The bronze monument in front of Post 147 in Miami, Okla., bears words that denote patriotism, a call for brotherhood and a mystery.
After the Honor Guard performed the funeral services of a local veteran, Vernon Allen, the post received a call from his son. Legionnaire Roy Woods said while going through Allen's things, a giant bronze plaque was found, covered in trash, collecting dust in a garage. The son called the Legion post, offering to donate it instead of scrapping it.
But underneath "years and years of grime" lay text that moved the members of Post 147.
"You could take your hand across this and you could feel every single letter," Woods said.
The raised, "irreplaceable" text reads:
"In response to the promise of liberty, justice and freedom of religion, we left our native lands which we loved so dearly and, coming from the farthest corners of the world, we arrived in America. We fished in her waters, farmed her fields, worked in her factories, sold her products and realized that here in this beautiful land we had fulfilled our hopes and dreams for ourselves and our children. Now united as one people, we work toward our goal of living as equal Americans.
"God bless America and the good people who made her strong."
"The words are touching. It's meaningful," Woods said.
Yet any history of the plaque, with its unusual language, is unknown. Authored anonymously, there isn't even a foundry mark.
"Where did Mr. Allen get the plaque that was stored in his garage? Nobody knows. I guess he took that information to the grave with him," Woods said. "To me this is a relic that was completely lost, and I wish I knew more about it but I don't."
Originally, the Legionnaires planned to hang the plaque, but, upon finding it - all 850 pounds of it, they decided to build a special monument instead. The brick masonry was donated, and because of the weight of the plaque, two steel beams were dug a yard down, set in concrete and affixed to the monument.
Post 147 member and then-Oklahoma Rep. Larry Glenn encouraged the post to have a dedication ceremony and paid to cater it in 2014. Woods said over 200 people attended.
"Once people know about it, they pull in there with the intention of not getting out of the car.
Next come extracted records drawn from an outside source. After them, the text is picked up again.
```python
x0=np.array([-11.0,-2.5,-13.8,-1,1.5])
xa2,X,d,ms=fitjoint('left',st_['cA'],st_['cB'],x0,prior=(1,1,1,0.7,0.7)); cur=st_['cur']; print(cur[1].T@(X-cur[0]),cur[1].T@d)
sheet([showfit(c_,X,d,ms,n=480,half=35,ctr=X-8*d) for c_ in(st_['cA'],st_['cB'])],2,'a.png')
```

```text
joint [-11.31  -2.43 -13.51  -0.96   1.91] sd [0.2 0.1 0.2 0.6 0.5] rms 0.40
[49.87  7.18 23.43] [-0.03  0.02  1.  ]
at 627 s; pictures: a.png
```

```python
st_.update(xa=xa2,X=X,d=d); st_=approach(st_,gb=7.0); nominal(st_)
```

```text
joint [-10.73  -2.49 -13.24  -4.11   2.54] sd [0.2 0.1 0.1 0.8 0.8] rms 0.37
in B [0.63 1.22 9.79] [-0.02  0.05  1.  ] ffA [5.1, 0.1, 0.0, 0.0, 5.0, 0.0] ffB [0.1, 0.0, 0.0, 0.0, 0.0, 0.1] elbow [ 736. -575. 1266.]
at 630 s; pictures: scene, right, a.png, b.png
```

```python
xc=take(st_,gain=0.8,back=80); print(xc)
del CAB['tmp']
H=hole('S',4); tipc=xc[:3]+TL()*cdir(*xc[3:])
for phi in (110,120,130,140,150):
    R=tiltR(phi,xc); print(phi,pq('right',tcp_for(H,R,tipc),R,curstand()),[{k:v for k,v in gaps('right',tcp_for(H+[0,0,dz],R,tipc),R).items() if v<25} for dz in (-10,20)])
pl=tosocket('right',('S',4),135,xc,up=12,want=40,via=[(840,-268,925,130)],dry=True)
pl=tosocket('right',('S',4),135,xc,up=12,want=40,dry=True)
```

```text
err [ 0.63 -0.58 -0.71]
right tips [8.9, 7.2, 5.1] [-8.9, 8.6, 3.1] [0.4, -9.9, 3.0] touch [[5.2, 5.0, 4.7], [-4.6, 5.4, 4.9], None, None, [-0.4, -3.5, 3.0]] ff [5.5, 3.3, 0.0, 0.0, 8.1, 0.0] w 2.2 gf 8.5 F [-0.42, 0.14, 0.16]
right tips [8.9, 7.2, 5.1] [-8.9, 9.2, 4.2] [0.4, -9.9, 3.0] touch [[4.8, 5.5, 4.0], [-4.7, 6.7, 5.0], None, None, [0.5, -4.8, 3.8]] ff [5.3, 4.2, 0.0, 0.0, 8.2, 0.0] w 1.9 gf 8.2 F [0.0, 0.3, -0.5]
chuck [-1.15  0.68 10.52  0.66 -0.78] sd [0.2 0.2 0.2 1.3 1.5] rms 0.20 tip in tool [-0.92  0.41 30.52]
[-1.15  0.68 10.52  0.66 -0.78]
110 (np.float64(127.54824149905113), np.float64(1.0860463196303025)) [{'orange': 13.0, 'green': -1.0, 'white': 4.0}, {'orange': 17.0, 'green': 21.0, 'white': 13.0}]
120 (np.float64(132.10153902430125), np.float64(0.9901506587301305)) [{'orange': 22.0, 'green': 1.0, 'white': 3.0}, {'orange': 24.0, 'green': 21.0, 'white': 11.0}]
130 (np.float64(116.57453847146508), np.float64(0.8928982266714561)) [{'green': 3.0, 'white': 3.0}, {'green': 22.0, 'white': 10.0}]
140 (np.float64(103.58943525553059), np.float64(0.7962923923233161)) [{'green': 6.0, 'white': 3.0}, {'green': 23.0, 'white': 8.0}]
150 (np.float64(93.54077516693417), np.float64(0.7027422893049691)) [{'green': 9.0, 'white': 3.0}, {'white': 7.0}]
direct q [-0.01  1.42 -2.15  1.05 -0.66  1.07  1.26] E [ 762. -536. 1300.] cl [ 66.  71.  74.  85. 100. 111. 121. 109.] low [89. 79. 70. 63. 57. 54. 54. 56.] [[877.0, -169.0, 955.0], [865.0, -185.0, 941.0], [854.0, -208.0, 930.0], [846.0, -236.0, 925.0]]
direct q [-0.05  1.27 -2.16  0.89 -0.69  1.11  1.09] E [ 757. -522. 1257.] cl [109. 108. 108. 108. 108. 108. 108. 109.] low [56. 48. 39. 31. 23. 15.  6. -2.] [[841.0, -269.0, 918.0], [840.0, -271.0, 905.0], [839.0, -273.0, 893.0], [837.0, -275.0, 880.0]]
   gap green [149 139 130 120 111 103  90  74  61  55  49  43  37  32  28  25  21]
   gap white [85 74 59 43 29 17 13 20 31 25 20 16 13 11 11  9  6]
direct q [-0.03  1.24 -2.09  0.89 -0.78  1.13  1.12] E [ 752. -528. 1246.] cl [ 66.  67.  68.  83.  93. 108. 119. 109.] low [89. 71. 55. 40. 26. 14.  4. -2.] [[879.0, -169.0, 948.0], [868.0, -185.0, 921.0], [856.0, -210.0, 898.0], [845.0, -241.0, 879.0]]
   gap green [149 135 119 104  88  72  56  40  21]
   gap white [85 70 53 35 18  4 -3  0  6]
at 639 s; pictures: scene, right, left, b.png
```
Then after they read it, you'll normally see the husband get out with his camera: He has to get a picture," Woods said. "It's very well received."
The post hopes it proves a small tourist attraction, as it is located only three miles off historic Route 66. In this vein, the post also plans to open a free museum with artifacts from World War I through the present. World War II veteran and Post 147 member Glenn Pitts pushed for a museum.
"Our goal is that people come down look at the plaque, then come inside and take a walk through the military museum," Woods said.
Woods said he anticipates the museum will open by Memorial Day 2015.